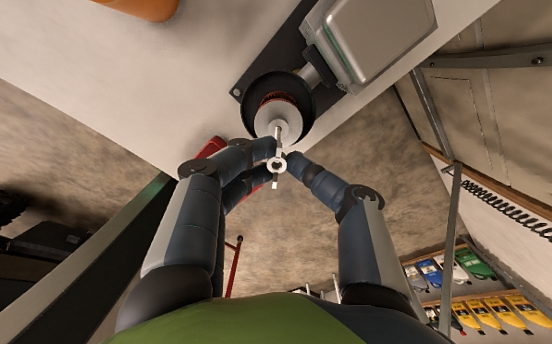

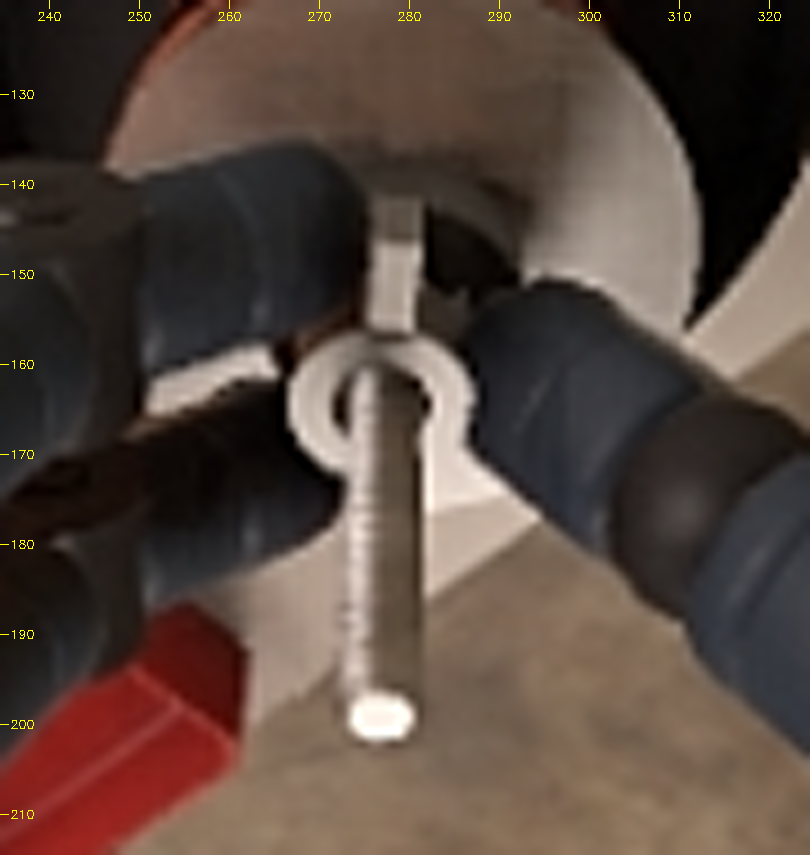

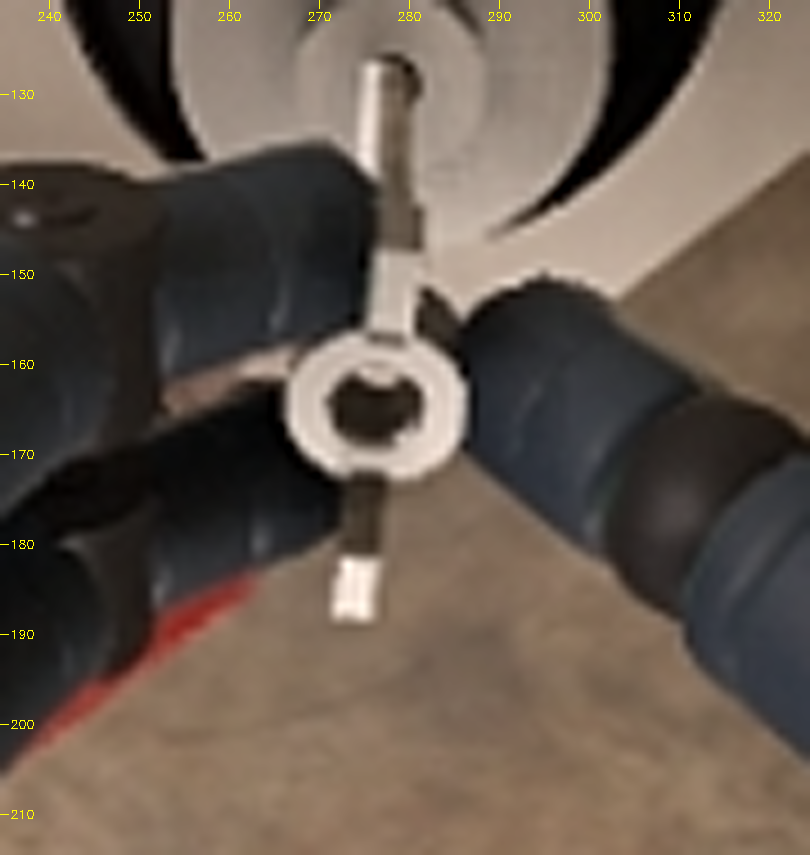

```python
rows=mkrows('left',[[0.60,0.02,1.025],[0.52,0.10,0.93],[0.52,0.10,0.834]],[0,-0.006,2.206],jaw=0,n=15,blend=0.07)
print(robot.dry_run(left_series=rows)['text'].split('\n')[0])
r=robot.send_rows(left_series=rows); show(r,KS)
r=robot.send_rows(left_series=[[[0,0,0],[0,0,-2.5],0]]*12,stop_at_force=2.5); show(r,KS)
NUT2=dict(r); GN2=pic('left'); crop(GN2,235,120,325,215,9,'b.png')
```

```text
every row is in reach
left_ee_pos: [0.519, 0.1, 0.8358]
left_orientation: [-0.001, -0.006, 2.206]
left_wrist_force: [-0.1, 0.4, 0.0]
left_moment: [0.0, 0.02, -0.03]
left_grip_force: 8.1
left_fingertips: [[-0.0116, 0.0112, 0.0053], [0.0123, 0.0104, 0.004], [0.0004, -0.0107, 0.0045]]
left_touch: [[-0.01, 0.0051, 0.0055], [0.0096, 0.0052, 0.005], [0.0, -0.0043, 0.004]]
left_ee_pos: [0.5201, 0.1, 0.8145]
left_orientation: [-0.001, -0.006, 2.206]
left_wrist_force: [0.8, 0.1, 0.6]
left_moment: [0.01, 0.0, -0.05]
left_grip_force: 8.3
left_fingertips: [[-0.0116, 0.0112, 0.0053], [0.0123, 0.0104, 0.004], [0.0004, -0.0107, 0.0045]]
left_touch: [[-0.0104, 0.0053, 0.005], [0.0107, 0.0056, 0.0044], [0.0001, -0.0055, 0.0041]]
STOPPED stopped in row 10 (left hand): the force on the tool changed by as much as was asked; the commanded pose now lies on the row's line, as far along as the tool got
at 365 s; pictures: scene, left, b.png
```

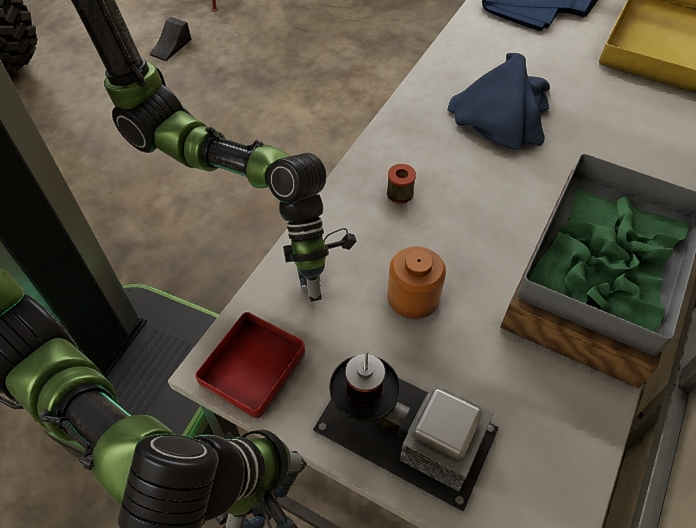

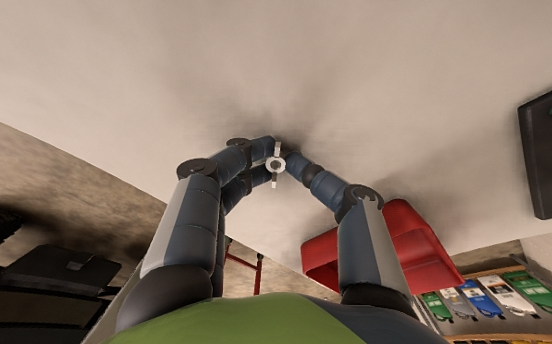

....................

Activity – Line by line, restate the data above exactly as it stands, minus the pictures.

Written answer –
```python
rows=mkrows('left',[[0.60,0.02,1.025],[0.52,0.10,0.93],[0.52,0.10,0.834]],[0,-0.006,2.206],jaw=0,n=15,blend=0.07)
print(robot.dry_run(left_series=rows)['text'].split('\n')[0])
r=robot.send_rows(left_series=rows); show(r,KS)
r=robot.send_rows(left_series=[[[0,0,0],[0,0,-2.5],0]]*12,stop_at_force=2.5); show(r,KS)
NUT2=dict(r); GN2=pic('left'); crop(GN2,235,120,325,215,9,'b.png')
```

```text
every row is in reach
left_ee_pos: [0.519, 0.1, 0.8358]
left_orientation: [-0.001, -0.006, 2.206]
left_wrist_force: [-0.1, 0.4, 0.0]
left_moment: [0.0, 0.02, -0.03]
left_grip_force: 8.1
left_fingertips: [[-0.0116, 0.0112, 0.0053], [0.0123, 0.0104, 0.004], [0.0004, -0.0107, 0.0045]]
left_touch: [[-0.01, 0.0051, 0.0055], [0.0096, 0.0052, 0.005], [0.0, -0.0043, 0.004]]
left_ee_pos: [0.5201, 0.1, 0.8145]
left_orientation: [-0.001, -0.006, 2.206]
left_wrist_force: [0.8, 0.1, 0.6]
left_moment: [0.01, 0.0, -0.05]
left_grip_force: 8.3
left_fingertips: [[-0.0116, 0.0112, 0.0053], [0.0123, 0.0104, 0.004], [0.0004, -0.0107, 0.0045]]
left_touch: [[-0.0104, 0.0053, 0.005], [0.0107, 0.0056, 0.0044], [0.0001, -0.0055, 0.0041]]
STOPPED stopped in row 10 (left hand): the force on the tool changed by as much as was asked; the commanded pose now lies on the row's line, as far along as the tool got
at 365 s; pictures: scene, left, b.png
```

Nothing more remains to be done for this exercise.